A viúva expressou desprendimento e confiança para oferecer a Elias de seu próprio alimento, quando parecia que ela não tinha o suficiente. Ela agiu “segundo a palavra de Elias; assim comeram ele, ela e a sua casa muitos dias. Da panela a farinha não se acabou, e da botija o azeite não faltou, segundo a palavra do Senhor, por intermédio de Elias.” Ela primeiro alimentou o profeta, ou seja, primeiro ela venceu o medo e confiou, e então comprovou que o suprimento de Deus é ilimitado e está sempre disponível a todos nós.
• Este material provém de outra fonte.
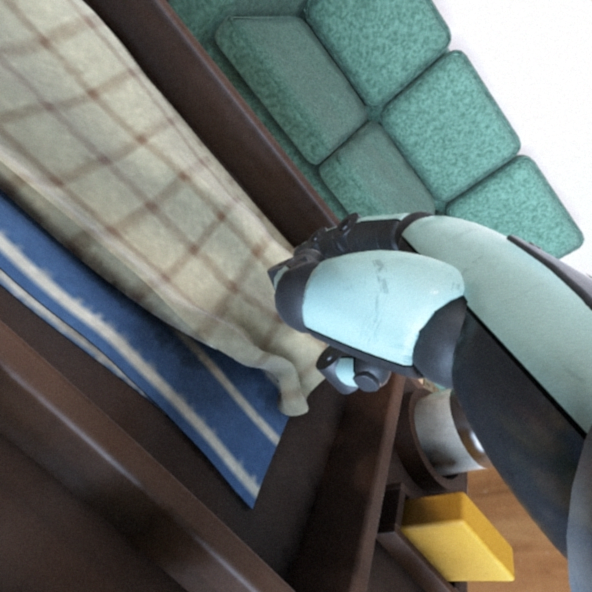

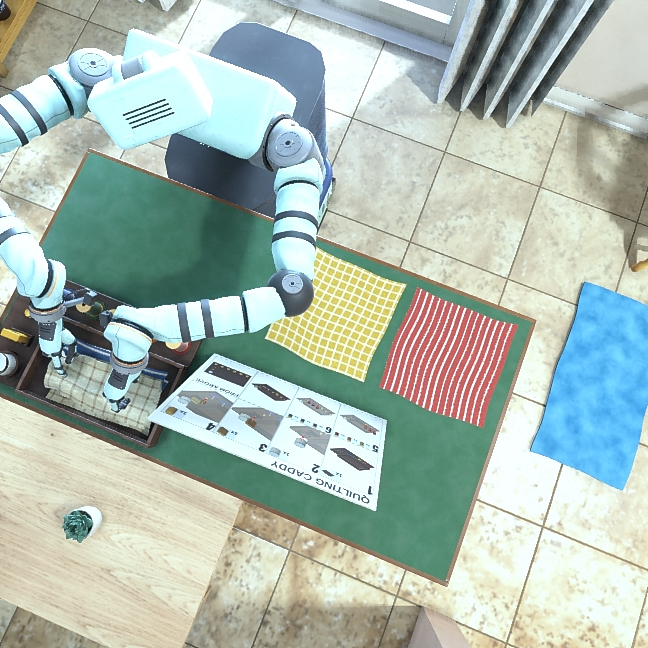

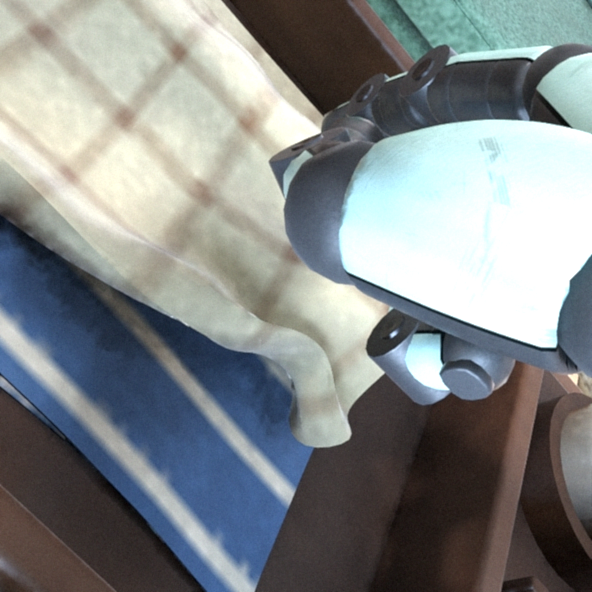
Esse suprimento se revela em nossa experiência da maneira mais apropriada para atender a todas as nossas necessidades, quando, apesar das adversidades, nossa confiança em Deus permanece inabalável.
Em Ciência e Saúde, lemos a seguinte definição: “Elias. Profecia; evidência espiritual que se opõe ao senso material; a Ciência Cristã, pela qual se pode discernir o fato espiritual em lugar de tudo o que os sentidos materiais veem; a base da imortalidade” (p. 585). Quando a viúva obedeceu à ordem de Elias de não temer, ela conseguiu perceber além do que os sentidos materiais estavam percebendo e discernir o fato espiritual que elevou sua compreensão de suprimento de uma base material e limitada para uma base espiritual e ilimitada. Essa compreensão capacitou a viúva a manter o terreno mental fértil, receptivo à Verdade, apesar da seca que castigava a região em que vivia, e, assim, a ajudar o próximo. Essa compreensão também a capacitou a ser receptiva e obediente às palavras de Elias, a expressar um amor isento de ego, a perceber que seu suprimento seria sempre abundante e contínuo e, assim, a compartilhá-lo com o profeta.
Quando confiamos em coisas materiais para nossa segurança, estamos acumulando tesouros sobre a terra, e não conseguimos nos libertar do medo da limitação e da falta. Acumular tesouros no céu equivale a desenvolver o senso espiritual, a ampliar nossa compreensão de que Deus é o Espírito infinito, a fonte inesgotável de todo o bem. Quando desviamos o olhar do senso material e o volvemos para o senso espiritual de suprimento, percebemos a evidência espiritual de que a provisão abundante já está ao nosso alcance, ali mesmo, onde antes víamos limitação e escassez; adquirimos a certeza de que, como filhos de Deus, todos somos continuamente supridos de todo o bem que emana de Deus, a Mente única e infinita. Nosso tesouro celestial se multiplica e se desdobra em qualidades como inteligência, criatividade, percepção, solidariedade, compaixão e amor fraternal, de uma forma que esse tesouro transborda e abençoa a nós e ao próximo.